Fragmentation Versus Wholeness

God is in all things. But such immanence is not that of a static mechanism induced by uniform procedures based on design. His indwelling is rather the manifestation of a living person. As a man is in his action in so far as a particular act may demand, so is God in his universe. Similarly, any man is more than what he does, and so God is above his world, as well as in it. His character is constant and perfect. No "variableness, neither shadow of turning" is a phrase which may fitly be used here. So, then, to maintain his purposive constancy he must vary his response to his creatures to conform to their need. No sane father gives his four-year-old son an open razor to play with, but he might rightly give the boy this a dozen years later with which to shave himself. Both the early withholding and the later giving demonstrates the constancy of the Father's concern. The selfsame character can be expressed in different ways depending on conditions which demand such expression. What applies to individuals applies to periods of time. The same God may find it necessary or desirable to express himself differently to immature peoples than to those more cultured. His ability to share himself is conditioned in the capacity we have to receive him. From the "flower in the crannied wall" to the wonder of the resurrection of our Lord-all is of God. All is not equally revelatory of the fullness of the divine nature, however. But the principle remains that whether ordinary or extraordinary, revelation is effected when an inspired mind impinges upon a divinely guided event.

A mind may be inspired as a result of training, as was the case when Alexander Fleming discovered penicillin in 1928, or when Adams, Leverrier, and Schmid discovered Neptune in the 1850's. If so inspired, the training itself is dependent upon what men have learned as they have observed the orderly processes of the universe and thought God's thoughts after him. Or a mind may be inspired by some swifter intuition, based on personal fellowship, as when Peter at Caesarea Philippi suddenly apprehended the divinity of our Lord. Again, inspiration may come, as often it does when the president of the church, grappling with the problems incidental to the discharge of his duty, finds himself "in the Spirit," or "commanded to write" or "in vision." So inspiration was with the founding fathers, those "wise men" who established the constitution of the United States.

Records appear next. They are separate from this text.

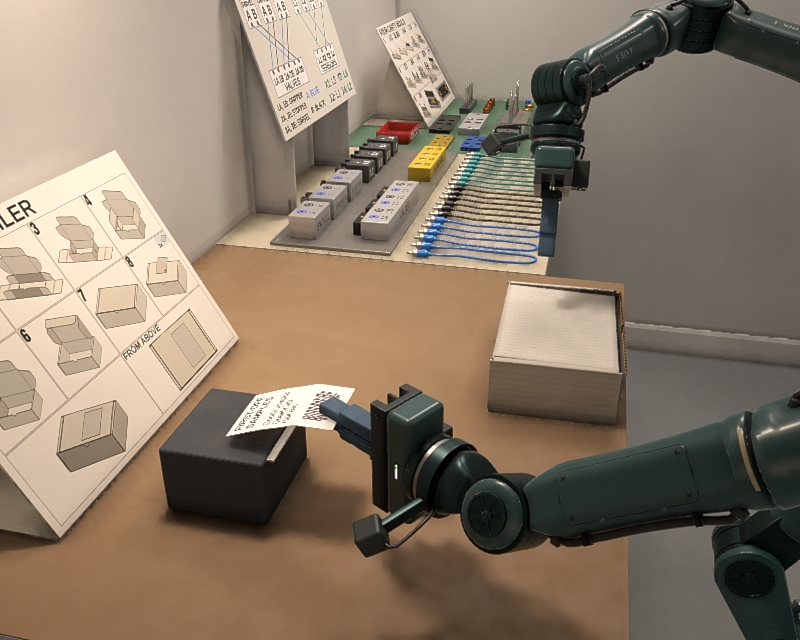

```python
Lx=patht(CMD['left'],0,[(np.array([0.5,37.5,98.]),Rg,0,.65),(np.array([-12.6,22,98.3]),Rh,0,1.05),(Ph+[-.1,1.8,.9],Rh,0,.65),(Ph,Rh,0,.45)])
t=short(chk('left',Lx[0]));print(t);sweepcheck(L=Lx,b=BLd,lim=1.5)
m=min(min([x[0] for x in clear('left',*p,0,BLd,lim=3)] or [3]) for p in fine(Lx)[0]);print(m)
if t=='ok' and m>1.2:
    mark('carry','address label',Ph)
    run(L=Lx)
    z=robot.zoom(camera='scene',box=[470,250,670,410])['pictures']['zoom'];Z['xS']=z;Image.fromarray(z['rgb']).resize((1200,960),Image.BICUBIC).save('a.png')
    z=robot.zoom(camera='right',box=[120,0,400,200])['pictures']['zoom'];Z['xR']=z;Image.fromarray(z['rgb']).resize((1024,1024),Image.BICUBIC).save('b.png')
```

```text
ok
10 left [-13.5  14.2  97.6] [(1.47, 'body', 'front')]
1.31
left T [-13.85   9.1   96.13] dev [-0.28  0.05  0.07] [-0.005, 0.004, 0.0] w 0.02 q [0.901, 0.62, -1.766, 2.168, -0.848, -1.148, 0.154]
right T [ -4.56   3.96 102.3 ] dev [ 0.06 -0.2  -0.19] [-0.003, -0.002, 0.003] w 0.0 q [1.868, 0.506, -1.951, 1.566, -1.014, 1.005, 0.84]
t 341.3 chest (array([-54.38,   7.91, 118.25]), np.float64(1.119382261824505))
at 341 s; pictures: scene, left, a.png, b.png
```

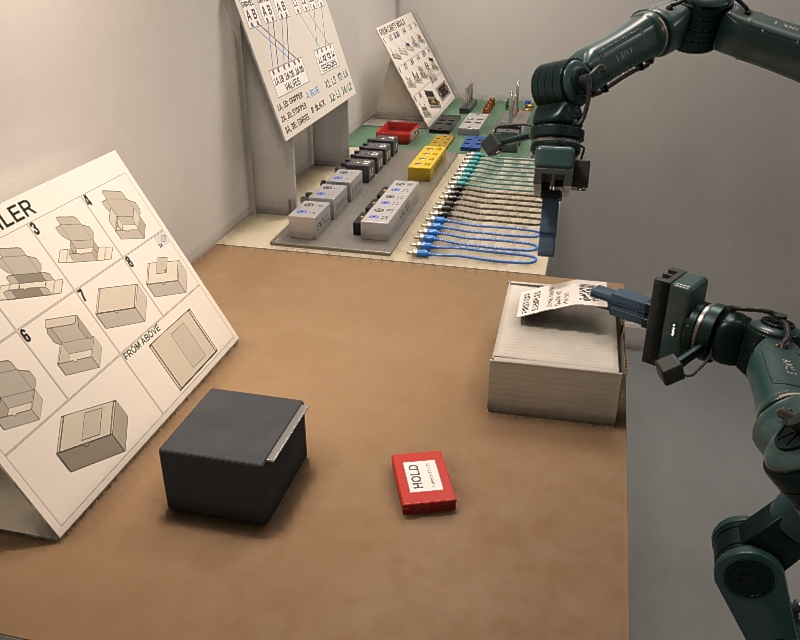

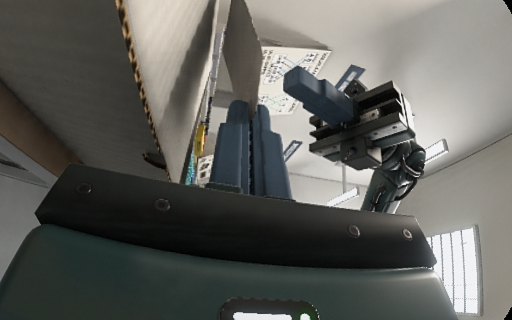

The coincidence of mind and event which conditions revelation need not be contemporary. Events of past history can be revivified and made to tell the future-as illustrated when Jesus said, "As it was in the days of Noah-so shall it be in the days of the coming of the Son of Man." The God who guides history can also recreate that history in the minds he inspires to see and tell forth his nature. We are here touching upon the work of the Holy Spirit, or course. He who is in all, is also above all, and so enabled to see all. "All things are present with me," and "time only is measured unto man."

Grades of Revelation

All things and occurrences are not equally revelatory of the fullness of God, because he is neither a "thing" nor an "occurrence." It tells us something about his ceaseless creative power when we examine the nature of matter, or the intense fertility of insects, or the majesty of space. These manifestations are massive and necessary to our modern life. The origin of species and the advent of man also reveal his genius. But how infinitely much more does the life, death, and resurrection of Jesus Christ reveal! God is personal. Only in a person can personality be completely apprehended and fully appreciated. We shall rejoice and be glad that our eyes have been opened to see the wonder of the universe, and our souls will be enriched as we bathe in the beauty his handiwork displays and inspires. We shall be grateful for his work in the course of time as we observe him judging, inspiring, blessing, and enriching men with a sense of the moral law, and enabling them to suffer and endure in their knowledge so that, to some extent, their vision has become embodied in the general will of mankind. But nothing can quite compare with the beauty, the truth, and the goodness demonstrated and vindicated in God's supreme manifestation known as the Lord Jesus Christ.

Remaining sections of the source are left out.